○浪江町議会政治倫理条例
(平成27年3月27日条例第21号)
改正
令和元年12月20日条例第27号
前文
浪江町議会が目指している町民参加を礎とした新たな議会づくりは、議員に対する町民の揺るぎない信頼があって初めて実現できるものである。
そのためには、議員は公職者としての高い倫理観と深い見識により、自ら考える明確な政治倫理基準に基づき、誇りと自信をもって町政を担いつつ、説明責任を果たしていくことが必要である。

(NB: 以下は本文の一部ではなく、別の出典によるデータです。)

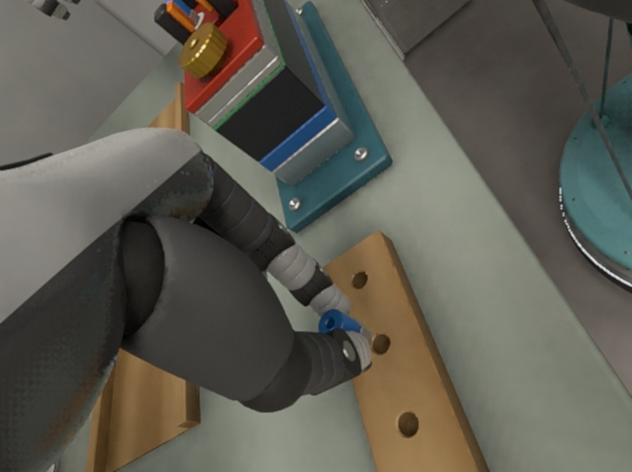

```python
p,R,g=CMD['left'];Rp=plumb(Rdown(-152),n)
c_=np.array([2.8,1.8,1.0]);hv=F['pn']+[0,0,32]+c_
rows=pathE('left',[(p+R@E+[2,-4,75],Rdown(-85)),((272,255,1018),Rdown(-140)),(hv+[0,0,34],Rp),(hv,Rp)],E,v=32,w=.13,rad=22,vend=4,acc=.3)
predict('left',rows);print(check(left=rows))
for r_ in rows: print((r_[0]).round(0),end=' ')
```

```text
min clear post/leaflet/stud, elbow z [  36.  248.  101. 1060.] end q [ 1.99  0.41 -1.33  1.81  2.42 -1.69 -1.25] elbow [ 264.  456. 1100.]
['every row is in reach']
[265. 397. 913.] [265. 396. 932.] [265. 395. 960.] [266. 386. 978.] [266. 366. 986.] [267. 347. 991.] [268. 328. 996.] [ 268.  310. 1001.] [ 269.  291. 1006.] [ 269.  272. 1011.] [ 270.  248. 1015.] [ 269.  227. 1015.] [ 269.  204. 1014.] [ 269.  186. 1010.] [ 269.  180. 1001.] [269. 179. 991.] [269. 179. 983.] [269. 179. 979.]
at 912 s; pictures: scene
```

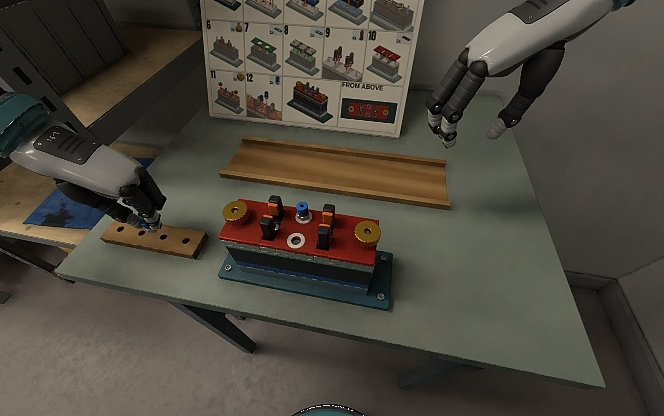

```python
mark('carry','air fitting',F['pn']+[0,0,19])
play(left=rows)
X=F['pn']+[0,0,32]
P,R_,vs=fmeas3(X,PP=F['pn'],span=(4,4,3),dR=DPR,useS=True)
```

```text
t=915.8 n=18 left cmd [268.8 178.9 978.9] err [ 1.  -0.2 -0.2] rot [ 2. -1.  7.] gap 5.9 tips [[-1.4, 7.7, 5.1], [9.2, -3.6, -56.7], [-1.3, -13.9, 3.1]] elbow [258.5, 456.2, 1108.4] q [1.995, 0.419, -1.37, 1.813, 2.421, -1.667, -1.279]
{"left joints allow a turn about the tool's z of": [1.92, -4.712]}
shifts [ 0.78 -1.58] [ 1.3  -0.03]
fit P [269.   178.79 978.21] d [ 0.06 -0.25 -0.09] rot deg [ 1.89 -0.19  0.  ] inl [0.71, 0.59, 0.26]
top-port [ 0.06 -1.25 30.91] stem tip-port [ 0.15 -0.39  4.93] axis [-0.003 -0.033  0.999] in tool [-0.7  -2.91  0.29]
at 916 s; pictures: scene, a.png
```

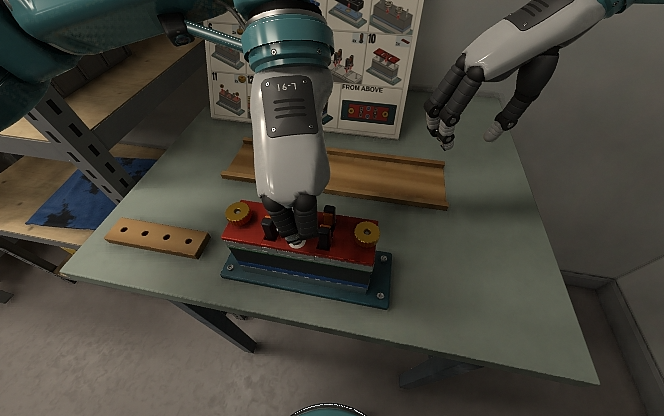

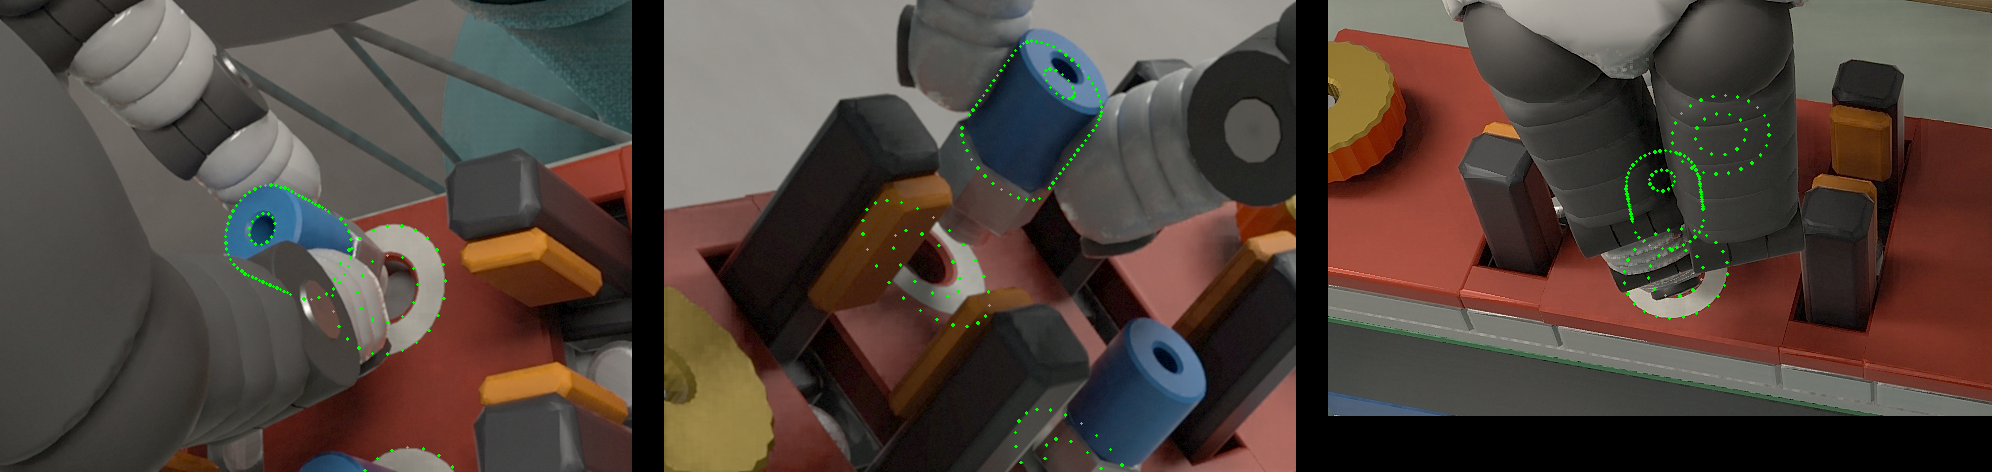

ここに、議員と町民との信頼関係を築く基盤として、この条例を制定する。
(目的)
第1条
この条例は、議会を構成する議員が、町民全体の代表者として、また、町民全体の奉仕者として議員活動を行う際に遵守すべき行動基準(以下「政治倫理基準」という。)について定めるとともに、町民が議員活動について説明を求める機会を保障することにより、議員が町民から信頼を得る基盤を作り、もって公正で民主的な町政の発展に寄与することを目的とする。
(議員の責務)
第2条
議員は、町政にかかわる権能と責務を深く自覚し、第4条に規定する政治倫理基準を遵守して活動しなければならない。
[
第4条
]
2
議員は、自ら研さんを積み、資質を高めるとともに、町民の信頼に値する倫理性を自覚し、その品位の保持に努めなければならない。
3
議員は、法令及び条例を遵守し、公正な職務執行を妨げるいかなる不当な要求にも屈しない。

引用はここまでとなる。